City Considers Funding Options for Brookside GC

By | February 13th, 2018

The Ashland (Ohio) City Council spent over two hours discussing revenues and expenses at the public facility, considering whether it will continue funding the course or make changes to the 2018 budget. Without a general fund subsidy, the golf course would be in the red by $200,000 this year.

The Ashland (Ohio) City Council spent over two hours discussing revenues and expenses at the public Brookside Golf Course on February 10, the Mansfield, Ohio-based Richland Source reported.

The meeting came at the suggestion of Mayor Matt Miller, who said his aim was to determine whether the council would like to continue funding the course or make changes to the 2018 budget. Council expects to vote on a 2018 budget on February 20, the Source reported.  

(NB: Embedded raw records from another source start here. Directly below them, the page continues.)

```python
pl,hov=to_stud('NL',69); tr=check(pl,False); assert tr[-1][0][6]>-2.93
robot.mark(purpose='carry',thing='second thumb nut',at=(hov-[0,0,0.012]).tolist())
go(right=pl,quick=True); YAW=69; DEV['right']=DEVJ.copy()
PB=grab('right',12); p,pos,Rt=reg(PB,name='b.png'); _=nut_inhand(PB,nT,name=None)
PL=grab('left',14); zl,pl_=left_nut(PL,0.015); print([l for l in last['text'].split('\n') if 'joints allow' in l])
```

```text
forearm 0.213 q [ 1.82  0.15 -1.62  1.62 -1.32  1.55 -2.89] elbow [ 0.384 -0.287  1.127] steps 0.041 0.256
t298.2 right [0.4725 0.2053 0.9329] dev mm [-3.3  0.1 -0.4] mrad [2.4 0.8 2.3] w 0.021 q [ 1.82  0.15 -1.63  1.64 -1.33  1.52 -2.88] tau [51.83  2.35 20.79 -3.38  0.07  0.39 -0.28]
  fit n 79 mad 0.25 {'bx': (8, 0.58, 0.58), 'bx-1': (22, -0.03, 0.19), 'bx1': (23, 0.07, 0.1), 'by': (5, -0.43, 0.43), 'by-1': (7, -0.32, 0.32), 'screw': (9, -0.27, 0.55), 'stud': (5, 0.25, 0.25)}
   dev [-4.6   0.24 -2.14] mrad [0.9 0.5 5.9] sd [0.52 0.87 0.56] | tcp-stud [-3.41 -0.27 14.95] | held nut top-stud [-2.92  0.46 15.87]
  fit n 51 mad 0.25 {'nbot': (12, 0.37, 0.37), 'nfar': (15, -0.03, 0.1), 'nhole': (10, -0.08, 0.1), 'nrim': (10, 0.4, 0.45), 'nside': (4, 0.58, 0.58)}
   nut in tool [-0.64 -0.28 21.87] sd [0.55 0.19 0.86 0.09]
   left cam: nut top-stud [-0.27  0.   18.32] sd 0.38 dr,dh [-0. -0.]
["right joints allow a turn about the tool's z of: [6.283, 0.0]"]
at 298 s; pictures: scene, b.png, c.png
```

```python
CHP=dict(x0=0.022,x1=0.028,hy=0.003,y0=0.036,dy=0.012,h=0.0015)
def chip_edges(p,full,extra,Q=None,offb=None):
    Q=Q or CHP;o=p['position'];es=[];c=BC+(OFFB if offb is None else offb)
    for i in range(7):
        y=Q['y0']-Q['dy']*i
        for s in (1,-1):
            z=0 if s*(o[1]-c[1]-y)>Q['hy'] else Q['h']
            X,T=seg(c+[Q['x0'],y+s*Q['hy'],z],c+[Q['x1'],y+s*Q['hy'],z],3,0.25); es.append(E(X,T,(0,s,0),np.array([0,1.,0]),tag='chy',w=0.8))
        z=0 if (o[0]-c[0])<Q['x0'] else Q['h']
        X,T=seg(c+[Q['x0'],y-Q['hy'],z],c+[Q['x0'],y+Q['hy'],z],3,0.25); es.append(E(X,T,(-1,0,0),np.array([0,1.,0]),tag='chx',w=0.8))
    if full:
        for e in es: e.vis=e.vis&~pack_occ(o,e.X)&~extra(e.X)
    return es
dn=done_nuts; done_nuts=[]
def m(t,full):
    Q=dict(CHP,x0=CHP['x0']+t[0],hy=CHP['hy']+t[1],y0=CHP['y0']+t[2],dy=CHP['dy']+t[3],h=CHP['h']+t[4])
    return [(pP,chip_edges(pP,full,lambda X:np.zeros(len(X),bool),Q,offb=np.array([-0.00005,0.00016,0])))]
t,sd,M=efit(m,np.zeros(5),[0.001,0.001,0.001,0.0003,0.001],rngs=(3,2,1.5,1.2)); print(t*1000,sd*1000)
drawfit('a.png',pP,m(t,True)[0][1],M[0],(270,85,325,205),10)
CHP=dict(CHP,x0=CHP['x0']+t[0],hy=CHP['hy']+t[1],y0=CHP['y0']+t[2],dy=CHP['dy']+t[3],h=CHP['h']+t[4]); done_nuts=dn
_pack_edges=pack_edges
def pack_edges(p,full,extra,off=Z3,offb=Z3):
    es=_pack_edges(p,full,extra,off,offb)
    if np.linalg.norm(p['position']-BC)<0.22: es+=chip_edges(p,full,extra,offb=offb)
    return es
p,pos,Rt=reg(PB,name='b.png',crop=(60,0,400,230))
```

The current draft of the city’s 2018 appropriations includes a $141,192 transfer from the general fund to the golf course to keep the course in the black for the year. That figure represents about one quarter of the $565,406 projected expenditures for the golf course and is up about $12,000 from the projection city finance director Larry Paxton gave, the Source reported.

Council president Steve Workman pointed out that taking into consideration a $61,003 carryover from last year, the course would be around $200,000 in the red this year without a general fund subsidy, the Source reported.

“I think what brought us here today and makes this a discussion people are paying attention to is that if you look back over the finances for the last 10 years, you can see the amount being transferred continues to rise,” Miller said. “Our hope is that in some way we can take control of that so that’s not the case in the future.”

Golf Pro and Manager Terry Valentine estimated about 17,000 rounds of golf are started at the course annually by 5,000 to 7,000 individuals, not including rounds played by kids in the junior program, the Source reported. 

Valentine outlined his belief, which he said was supported by two recent studies of the course, that the course is an asset to the Ashland community, offering recreational and educational opportunities as well as economic benefits to the city. He argued that course superintendent Billy Christian has dramatically improved the condition of the course since 2014, a point confirmed by golfers in attendance, the Source reported.

Nevertheless, Valentine said, there are additional changes that could be made to improve the course and boost revenue. Namely, he said, the city could invest in hiring a professional marketer to promote the course and in a pavilion for outings and events. He estimated the pavilion would cost anywhere from $45,000 to $75,000. Christian said he would like to see more marketing of the foot golf course, which is played with soccer balls on the front nine, the Source reported. 

Other suggestions to boost revenue were made by the mayor, council members and members of the public. Ideas included offering sponsorships of holes and golf carts, offering naming rights for sponsorship of the pavilion, reducing the amount of merchandise in the pro shop, starting an endowment fund., the Source reported 

When asked by council member Dennis Miller what the course could do to cut costs, Valentine said the course has cut as much as it can and that further cuts would show in the condition of the facility. Christian said the course has not had any money earmarked for capital improvements in several years and eventually some updates will be needed, the Source reported. 

“If there’s no more room to cut on the expense side, you guys and us are going to have to be very aggressive on the income side, and that might mean raising rates and aggressively going out there and soliciting sponsorships and donations and endowment funds,” Miller said. “We can’t wait around any longer. Our back’s against the wall and we’ve got a lot of sentiment against continuing to subsidize the golf course.”

Workman asked Paxton for an estimate of how much it would cost to continue operating the golf course just until the season begins and revenue arrives. Paxton did not have that figure but estimated it would cost about $65,000, the Source reported.